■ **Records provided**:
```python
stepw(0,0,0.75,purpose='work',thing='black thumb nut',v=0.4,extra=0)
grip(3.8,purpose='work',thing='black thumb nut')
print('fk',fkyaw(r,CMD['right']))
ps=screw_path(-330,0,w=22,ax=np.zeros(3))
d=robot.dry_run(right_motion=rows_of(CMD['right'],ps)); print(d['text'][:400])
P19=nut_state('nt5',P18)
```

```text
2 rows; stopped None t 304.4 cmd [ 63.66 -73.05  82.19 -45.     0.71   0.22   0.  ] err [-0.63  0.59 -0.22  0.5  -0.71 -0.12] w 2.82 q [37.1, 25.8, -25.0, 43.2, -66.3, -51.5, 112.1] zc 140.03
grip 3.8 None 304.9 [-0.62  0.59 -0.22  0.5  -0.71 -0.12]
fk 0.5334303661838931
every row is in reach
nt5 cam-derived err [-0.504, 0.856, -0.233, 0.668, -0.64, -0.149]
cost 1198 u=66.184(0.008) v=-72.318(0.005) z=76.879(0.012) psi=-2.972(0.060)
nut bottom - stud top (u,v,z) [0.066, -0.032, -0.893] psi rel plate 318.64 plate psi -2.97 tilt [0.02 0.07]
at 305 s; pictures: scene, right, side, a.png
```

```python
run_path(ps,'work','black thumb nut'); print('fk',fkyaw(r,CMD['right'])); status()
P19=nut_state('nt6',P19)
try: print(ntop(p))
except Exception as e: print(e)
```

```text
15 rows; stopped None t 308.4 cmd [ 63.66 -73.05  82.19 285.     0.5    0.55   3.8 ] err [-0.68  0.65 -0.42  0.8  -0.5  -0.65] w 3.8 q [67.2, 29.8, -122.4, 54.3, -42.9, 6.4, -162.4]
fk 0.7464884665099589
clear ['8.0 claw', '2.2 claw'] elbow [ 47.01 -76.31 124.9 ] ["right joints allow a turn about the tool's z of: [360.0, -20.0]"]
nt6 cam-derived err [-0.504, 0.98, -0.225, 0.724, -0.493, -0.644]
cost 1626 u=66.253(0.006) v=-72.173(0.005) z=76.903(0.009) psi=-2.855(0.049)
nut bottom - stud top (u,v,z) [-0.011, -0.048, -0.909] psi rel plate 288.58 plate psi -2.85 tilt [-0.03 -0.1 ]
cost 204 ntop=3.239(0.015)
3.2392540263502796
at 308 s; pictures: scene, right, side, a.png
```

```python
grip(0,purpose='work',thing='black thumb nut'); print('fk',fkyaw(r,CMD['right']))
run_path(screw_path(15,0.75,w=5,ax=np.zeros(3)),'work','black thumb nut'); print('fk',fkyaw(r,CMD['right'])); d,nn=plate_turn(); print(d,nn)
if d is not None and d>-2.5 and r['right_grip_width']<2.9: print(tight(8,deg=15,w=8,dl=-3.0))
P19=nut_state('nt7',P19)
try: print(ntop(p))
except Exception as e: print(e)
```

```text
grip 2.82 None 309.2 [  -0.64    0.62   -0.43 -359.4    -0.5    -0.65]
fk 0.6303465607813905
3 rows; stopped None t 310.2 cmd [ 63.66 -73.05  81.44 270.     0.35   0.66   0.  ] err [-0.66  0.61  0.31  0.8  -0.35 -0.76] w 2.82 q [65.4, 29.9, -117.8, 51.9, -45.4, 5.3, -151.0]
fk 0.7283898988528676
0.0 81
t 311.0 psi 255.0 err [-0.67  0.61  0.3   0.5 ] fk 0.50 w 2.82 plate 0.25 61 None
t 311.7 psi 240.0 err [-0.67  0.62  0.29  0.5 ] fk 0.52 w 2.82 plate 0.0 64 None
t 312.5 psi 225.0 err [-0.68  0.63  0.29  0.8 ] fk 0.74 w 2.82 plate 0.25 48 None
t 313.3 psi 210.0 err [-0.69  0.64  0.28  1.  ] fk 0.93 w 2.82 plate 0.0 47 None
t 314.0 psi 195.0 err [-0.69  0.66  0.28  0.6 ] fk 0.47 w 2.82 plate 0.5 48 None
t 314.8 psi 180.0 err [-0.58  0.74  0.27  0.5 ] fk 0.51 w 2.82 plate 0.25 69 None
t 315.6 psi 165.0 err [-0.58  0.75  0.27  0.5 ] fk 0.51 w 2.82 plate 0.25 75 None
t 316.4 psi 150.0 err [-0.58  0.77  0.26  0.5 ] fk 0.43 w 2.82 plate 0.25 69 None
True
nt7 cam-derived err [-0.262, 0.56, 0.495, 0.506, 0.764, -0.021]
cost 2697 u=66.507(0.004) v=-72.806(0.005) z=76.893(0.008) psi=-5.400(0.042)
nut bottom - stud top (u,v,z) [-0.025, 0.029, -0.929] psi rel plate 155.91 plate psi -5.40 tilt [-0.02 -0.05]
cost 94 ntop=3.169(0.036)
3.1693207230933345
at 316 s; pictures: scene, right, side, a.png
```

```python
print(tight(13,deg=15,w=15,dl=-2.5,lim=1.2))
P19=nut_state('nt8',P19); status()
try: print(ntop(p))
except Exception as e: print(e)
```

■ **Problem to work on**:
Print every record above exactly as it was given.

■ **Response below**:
```python
stepw(0,0,0.75,purpose='work',thing='black thumb nut',v=0.4,extra=0)
grip(3.8,purpose='work',thing='black thumb nut')
print('fk',fkyaw(r,CMD['right']))
ps=screw_path(-330,0,w=22,ax=np.zeros(3))
d=robot.dry_run(right_motion=rows_of(CMD['right'],ps)); print(d['text'][:400])
P19=nut_state('nt5',P18)
```

```text
2 rows; stopped None t 304.4 cmd [ 63.66 -73.05  82.19 -45.     0.71   0.22   0.  ] err [-0.63  0.59 -0.22  0.5  -0.71 -0.12] w 2.82 q [37.1, 25.8, -25.0, 43.2, -66.3, -51.5, 112.1] zc 140.03
grip 3.8 None 304.9 [-0.62  0.59 -0.22  0.5  -0.71 -0.12]
fk 0.5334303661838931
every row is in reach
nt5 cam-derived err [-0.504, 0.856, -0.233, 0.668, -0.64, -0.149]
cost 1198 u=66.184(0.008) v=-72.318(0.005) z=76.879(0.012) psi=-2.972(0.060)
nut bottom - stud top (u,v,z) [0.066, -0.032, -0.893] psi rel plate 318.64 plate psi -2.97 tilt [0.02 0.07]
at 305 s; pictures: scene, right, side, a.png
```

```python
run_path(ps,'work','black thumb nut'); print('fk',fkyaw(r,CMD['right'])); status()
P19=nut_state('nt6',P19)
try: print(ntop(p))
except Exception as e: print(e)
```

```text
15 rows; stopped None t 308.4 cmd [ 63.66 -73.05  82.19 285.     0.5    0.55   3.8 ] err [-0.68  0.65 -0.42  0.8  -0.5  -0.65] w 3.8 q [67.2, 29.8, -122.4, 54.3, -42.9, 6.4, -162.4]
fk 0.7464884665099589
clear ['8.0 claw', '2.2 claw'] elbow [ 47.01 -76.31 124.9 ] ["right joints allow a turn about the tool's z of: [360.0, -20.0]"]
nt6 cam-derived err [-0.504, 0.98, -0.225, 0.724, -0.493, -0.644]
cost 1626 u=66.253(0.006) v=-72.173(0.005) z=76.903(0.009) psi=-2.855(0.049)
nut bottom - stud top (u,v,z) [-0.011, -0.048, -0.909] psi rel plate 288.58 plate psi -2.85 tilt [-0.03 -0.1 ]
cost 204 ntop=3.239(0.015)
3.2392540263502796
at 308 s; pictures: scene, right, side, a.png
```

```python
grip(0,purpose='work',thing='black thumb nut'); print('fk',fkyaw(r,CMD['right']))
run_path(screw_path(15,0.75,w=5,ax=np.zeros(3)),'work','black thumb nut'); print('fk',fkyaw(r,CMD['right'])); d,nn=plate_turn(); print(d,nn)
if d is not None and d>-2.5 and r['right_grip_width']<2.9: print(tight(8,deg=15,w=8,dl=-3.0))
P19=nut_state('nt7',P19)
try: print(ntop(p))
except Exception as e: print(e)
```

```text
grip 2.82 None 309.2 [  -0.64    0.62   -0.43 -359.4    -0.5    -0.65]
fk 0.6303465607813905
3 rows; stopped None t 310.2 cmd [ 63.66 -73.05  81.44 270.     0.35   0.66   0.  ] err [-0.66  0.61  0.31  0.8  -0.35 -0.76] w 2.82 q [65.4, 29.9, -117.8, 51.9, -45.4, 5.3, -151.0]
fk 0.7283898988528676
0.0 81
t 311.0 psi 255.0 err [-0.67  0.61  0.3   0.5 ] fk 0.50 w 2.82 plate 0.25 61 None
t 311.7 psi 240.0 err [-0.67  0.62  0.29  0.5 ] fk 0.52 w 2.82 plate 0.0 64 None
t 312.5 psi 225.0 err [-0.68  0.63  0.29  0.8 ] fk 0.74 w 2.82 plate 0.25 48 None
t 313.3 psi 210.0 err [-0.69  0.64  0.28  1.  ] fk 0.93 w 2.82 plate 0.0 47 None
t 314.0 psi 195.0 err [-0.69  0.66  0.28  0.6 ] fk 0.47 w 2.82 plate 0.5 48 None
t 314.8 psi 180.0 err [-0.58  0.74  0.27  0.5 ] fk 0.51 w 2.82 plate 0.25 69 None
t 315.6 psi 165.0 err [-0.58  0.75  0.27  0.5 ] fk 0.51 w 2.82 plate 0.25 75 None
t 316.4 psi 150.0 err [-0.58  0.77  0.26  0.5 ] fk 0.43 w 2.82 plate 0.25 69 None
True
nt7 cam-derived err [-0.262, 0.56, 0.495, 0.506, 0.764, -0.021]
cost 2697 u=66.507(0.004) v=-72.806(0.005) z=76.893(0.008) psi=-5.400(0.042)
nut bottom - stud top (u,v,z) [-0.025, 0.029, -0.929] psi rel plate 155.91 plate psi -5.40 tilt [-0.02 -0.05]
cost 94 ntop=3.169(0.036)
3.1693207230933345
at 316 s; pictures: scene, right, side, a.png
```

```python
print(tight(13,deg=15,w=15,dl=-2.5,lim=1.2))
P19=nut_state('nt8',P19); status()
try: print(ntop(p))
except Exception as e: print(e)
```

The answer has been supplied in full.